Alle Olimpiadi la neve naturale sarà rimossa, solo neve artificiale a Milano-Cortina: garantisce più equità sulle piste
Le Parisien: sarà utilizzato l'equivalente di acqua per riempire 280 piscine olimpioniche: saranno prodotti 1,6 milioni di metri cubi di neve contro i 2,8 di Pechino

The illuminated Olympic rings are seen on the roof the Olympic stadium with mountain peaks behind it in Cortina d'Ampezzo, northern Italy prior to the Milano Cortina 2026 Olympic Games, on February 2, 2026. (Photo by Odd ANDERSEN / AFP)
Le Olimpiadi di Pechino sono stati i primi Giochi invernali a far scendere in pista gli atleti su neve al 100% artificiale. Le immagini delle strisce bianche disegnate dall’uomo e dai cannoni sparaneve suscitarono scandalo. Era una competizione già sotto pressione per le pesanti restrizioni sanitarie legate al Covid-19 e per le critiche rivolte al regime cinese. Quattro anni dopo, senza doversi preoccupare del coronavirus e della democrazia, lo scenario non cambia. Ai Giochi olimpici di Milano-Cortina la neve sarà artificiale. Ne scrive Le Parisien
“La percentuale di neve prodotta per l’occasione è “di circa il 100%” sulla maggior parte dei siti distribuiti sulle Alpi italiane, come a Bormio per lo sci alpino maschile, a Tesero per lo sci di fondo o ad Antholz-Anterselva, dove si sfideranno i biatleti fa sapere il comitato organizzatore. Unica eccezione: Cortina d’Ampezzo, sede dello sci alpino femminile, sarà ricoperta “solo” per l’85% da neve artificiale. Il motivo? Uno strato di neve naturale si è accumulata sulla pista prima di essere rivestita dal manto prodotto dai cannoni”.

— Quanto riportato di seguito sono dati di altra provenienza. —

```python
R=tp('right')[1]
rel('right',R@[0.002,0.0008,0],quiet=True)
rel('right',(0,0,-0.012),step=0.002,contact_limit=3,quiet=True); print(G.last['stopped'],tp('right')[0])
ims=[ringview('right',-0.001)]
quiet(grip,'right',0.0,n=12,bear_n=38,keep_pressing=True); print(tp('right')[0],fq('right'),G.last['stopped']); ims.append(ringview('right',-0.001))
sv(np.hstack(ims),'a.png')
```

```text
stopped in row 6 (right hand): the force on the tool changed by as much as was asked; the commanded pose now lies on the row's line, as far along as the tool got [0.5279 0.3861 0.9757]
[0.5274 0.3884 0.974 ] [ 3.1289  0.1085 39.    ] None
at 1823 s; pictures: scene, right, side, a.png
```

“È importante ricordare che i Giochi olimpici invernali rappresentano la competizione più prestigiosa al mondo, che riunisce atleti di altissimo livello provenienti da ogni parte del pianeta. La produzione di neve ci consente di garantire una qualità ottimale e di assicurare così un terreno equo e sicuro sulle piste di gara”, si giustifica Milano-Cortina, richiamandosi alle regole delle federazioni internazionali sulla qualità della neve. “In caso di presenza di neve naturale sul terreno di competizione, questa verrà rimossa, in quasi tutte le discipline”, “la produzione di neve dovrebbe essere nettamente inferiore rispetto alle precedenti edizioni dei Giochi invernali”.

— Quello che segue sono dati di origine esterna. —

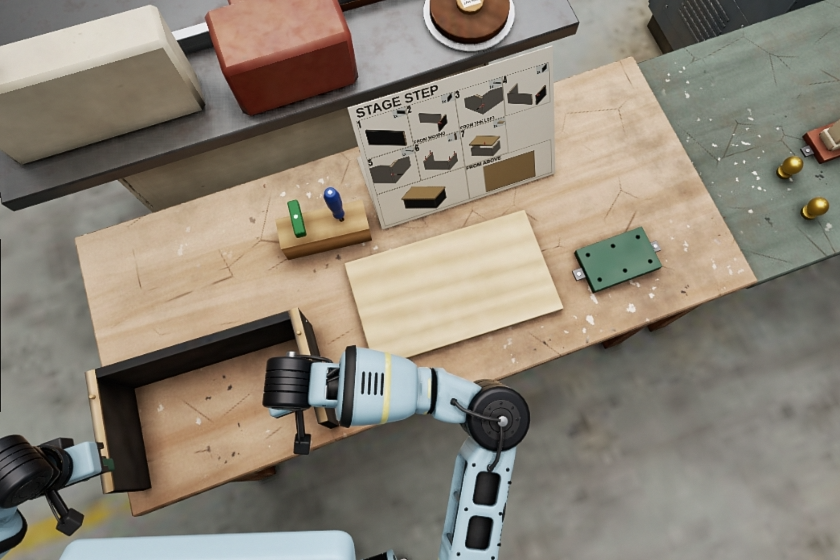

“Milano-Cortina produrrà soltanto 1,6 milioni di metri cubi di neve, invece dei 2,4 milioni inizialmente previsti, mentre Pechino 2022 ne aveva prodotti 2,8 milioni. L’acqua, che arriva da bacini dedicati sarà trasformata grazie a elettricità prodotta da energie rinnovabili. “L’acqua tornerà nell’ambiente durante lo scioglimento delle nevi in primavera e in autunno”, aggiunge il comitato organizzatore. Secondo i calcoli trasmessi a Le Parisien-Aujourd’hui en France, è previsto l’utilizzo di circa 700.000 metri cubi d’acqua durante i Giochi. Vale a dire 280 volte la quantità d’acqua della piscina dei Giochi di Parigi 2024″.